Hay partidos, como la final de Roland Garros 2025, que incorporan, después de la euforia por lo que has visto, una pequeña sensación de tristeza. ¿Volveremos a ver algo igual? ¿Será posible ir aún más allá? ¿Se puede jugar mejor al tenis? La respuesta es sí, ¿pero cuándo y cuánto? ¿Qué margen deja esta final para que otra pueda considerarse mejor?
Del mismo modo que el ser humano puede correr los 100 metros lisos en 9,58 (Usain Bolt, 2009), tenemos tanta seguridad de que algún día ese récord se puede romper como que el ser humano, por mucho que se proponga, no bajará de los nueve segundos en muchas décadas, ni de los ocho en siglos, y aun así se necesitaría una evolución del Sapiens.
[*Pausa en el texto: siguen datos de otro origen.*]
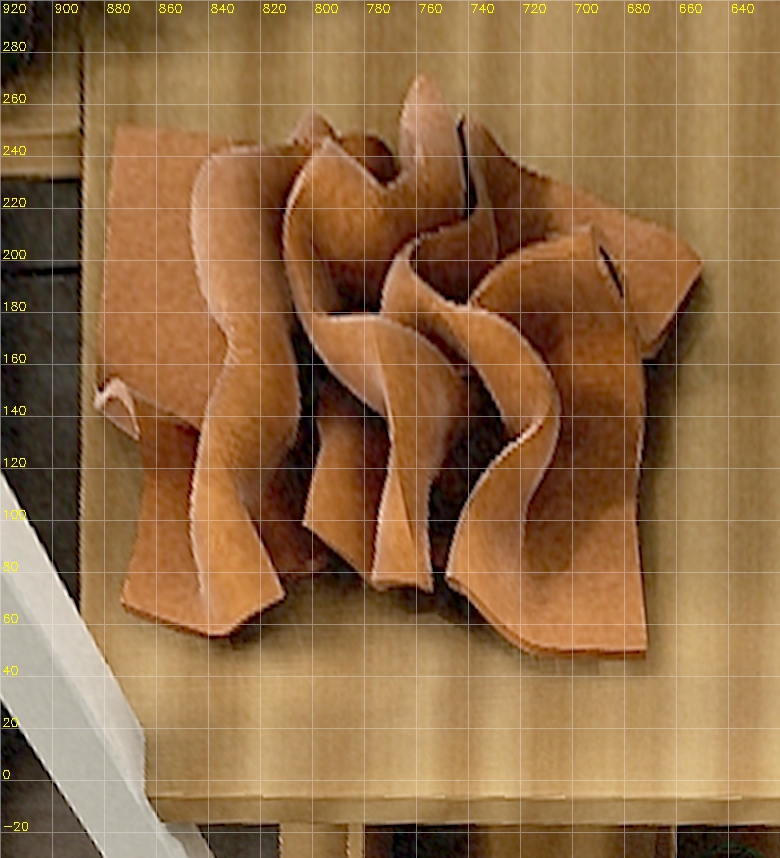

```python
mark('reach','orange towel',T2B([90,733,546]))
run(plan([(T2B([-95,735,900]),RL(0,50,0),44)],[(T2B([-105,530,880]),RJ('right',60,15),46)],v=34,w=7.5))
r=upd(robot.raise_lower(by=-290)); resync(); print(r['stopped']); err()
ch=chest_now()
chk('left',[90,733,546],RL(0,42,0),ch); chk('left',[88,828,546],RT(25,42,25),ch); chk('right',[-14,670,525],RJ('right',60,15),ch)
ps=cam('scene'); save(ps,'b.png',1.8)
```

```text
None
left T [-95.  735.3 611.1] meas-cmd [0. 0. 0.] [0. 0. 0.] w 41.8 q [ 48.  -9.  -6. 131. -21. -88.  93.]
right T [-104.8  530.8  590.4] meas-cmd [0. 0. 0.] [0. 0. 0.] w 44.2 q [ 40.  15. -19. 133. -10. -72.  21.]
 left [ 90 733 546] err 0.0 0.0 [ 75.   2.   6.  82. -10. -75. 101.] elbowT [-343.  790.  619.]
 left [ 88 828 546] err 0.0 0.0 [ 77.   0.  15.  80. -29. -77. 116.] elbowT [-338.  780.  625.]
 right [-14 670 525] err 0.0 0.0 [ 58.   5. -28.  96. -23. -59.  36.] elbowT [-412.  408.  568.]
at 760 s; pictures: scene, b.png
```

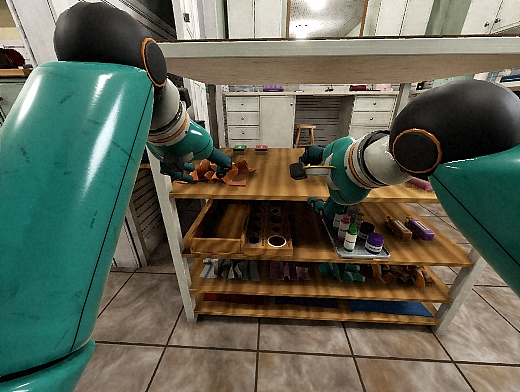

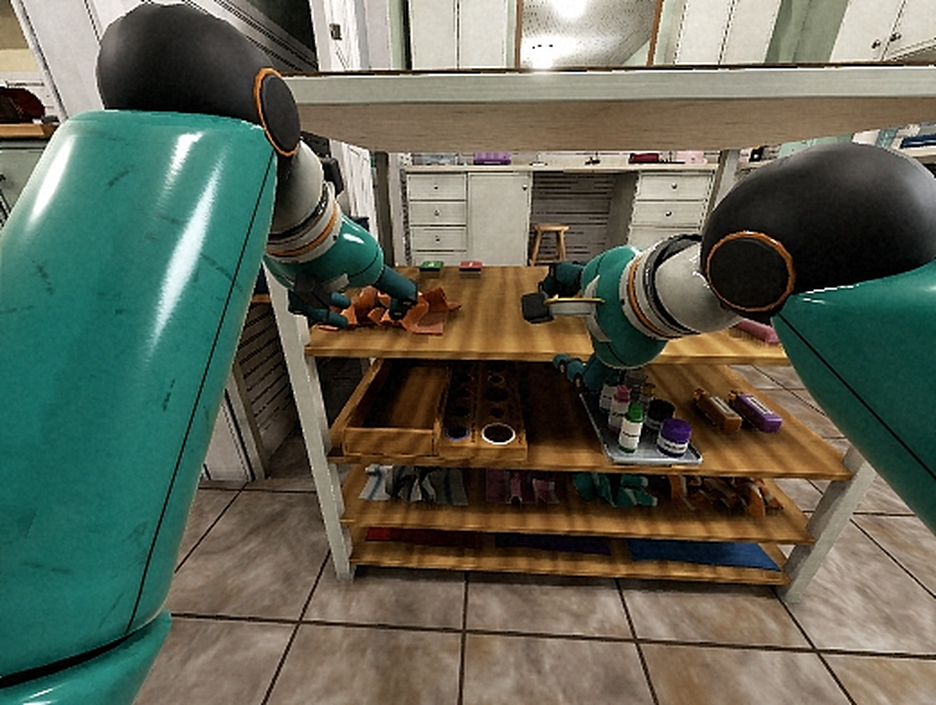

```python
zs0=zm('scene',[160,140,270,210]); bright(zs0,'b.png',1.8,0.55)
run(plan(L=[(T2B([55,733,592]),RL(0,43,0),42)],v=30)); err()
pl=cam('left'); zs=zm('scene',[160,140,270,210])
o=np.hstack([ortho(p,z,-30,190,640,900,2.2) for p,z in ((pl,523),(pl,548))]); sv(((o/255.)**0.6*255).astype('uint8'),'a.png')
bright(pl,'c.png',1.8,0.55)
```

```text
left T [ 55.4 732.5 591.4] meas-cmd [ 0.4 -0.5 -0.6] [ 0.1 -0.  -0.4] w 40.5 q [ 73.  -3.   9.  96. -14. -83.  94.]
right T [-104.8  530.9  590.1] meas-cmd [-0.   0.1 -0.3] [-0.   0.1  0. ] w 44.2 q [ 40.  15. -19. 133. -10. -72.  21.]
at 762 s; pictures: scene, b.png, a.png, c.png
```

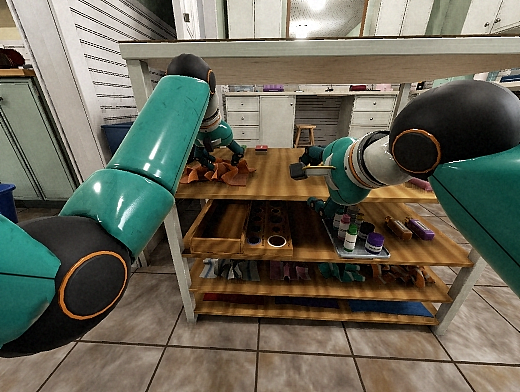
Es decir, hay límites, también en el tenis. Y Carlos Alcaraz y Jannik Sinner, en algunos momentos del partido de este domingo, exploraron esas fronteras, las pisaron, amenazaron con cruzarlas en algún momento. Hubo puntos en los que sencillamente no se podía jugar mejor: no se podía pegarle más fuerte a la bola, no se podía ajustarla más a la línea, no se podía ir a más velocidad por tierra batida, no se podía estar más concentrado. Y todo esto, en la central de Roland Garros, durante la final de un Grand Slam a cinco sets, y desfilando por todas las emociones posibles en cinco horas y media para los fans de los dos tenistas, con alternativas hasta en el último set, cuando Sinner parecía doblar la rodilla y de repente se adelantó, y parecía hacer suyo el partido nuevamente.
Tuvo la final, por tener, hasta el regreso mitológico del héroe cuando, en el cuarto set, Sinner tuvo tres bolas de partido (0-40) con ya dos sets arriba. Es decir, victoria por liquidación de un tipo que en París este año no había perdido ningún set. ¿Mejor que Wimbledon 2008, Nadal-Federer? ¿Mejor que Wimbledon 1980, Borg-McEnroe? Para gustos. Pero sí: este ritmo no es el de entonces, ni esta fuerza, ni esta velocidad. Es pura evolución. El tenis ha entrado en una dimensión nueva este domingo y lo ha hecho de la mano de sus dos mejores apóstoles, dos chicos de 22 y 23 años que ofrecieron un espectáculo sublime.
Algo más: el miedo que dio Sinner en algunos tramos de partido y por qué era preferible, por el bien de la especie, que ganase Alcaraz. El italiano fue una máquina no casi perfecta, sino perfecta en muchos juegos. Llegaba a todo, lo golpeaba todo y lo ajustaba todo. Había algo ahí de inteligencia artificial en evolución suprema. Y cuando se enfrentan alguien que no falla nunca y otro que falla a veces, hay que ir siempre con el que falla a veces. El error (el ensayo-error más bien) nos hace únicos. Alcaraz empezó a variar: bolas cortas para traerlo a la red, bolas largas para prepararle una dejada, ángulos para cansarle las piernas. Y cuando uno tiene tal variedad de recursos y juega tanto la cabeza, se expone y falla más. Sinner, imperturbable, cañoneaba y corría la pista como una máquina procedente del futuro que vino a olisquearlo todo y a todo llevárselo por delante. Alcaraz representaba de alguna manera la resistencia del ser humano a que las cosas sean perfectas siempre, la necesidad que tiene el ser humano de avanzar curioseando, probando, divirtiéndose: jugar al tenis como uno juega en la vida, estrellándose de vez en cuando, saltando en los charcos, pasárselo bien y hacer pasárselo bien a los demás.
Que no vaya esto en detrimento de Sinner. Tipo espectacular, por otro lado. Corrigió al juez de silla una bola que dio mala de Alcaraz, y a él le “robaron” un saque malo de Alcaraz que ni el juez de silla ni el línea vieron, y eso que era un punto importantísimo que finalmente perdió. Su tenis, por lo demás, es tan perfecto que asusta. Pero es más monocorde que el de Alcaraz, es más seguro, tiene menos colores en la paleta. La victoria de Carlos Alcaraz este domingo, una de las más importantes victorias de la historia del deporte español (y será que no está alto el listón en el tenis, Rafa), es también la victoria de la aventura, de lo inesperado, de la sorpresa. De un tenis divertido y expuesto, más vulnerable, pero también, cuando llega la velocidad de crucero, un tenis ganador que pone a temblar a la gente de pura felicidad.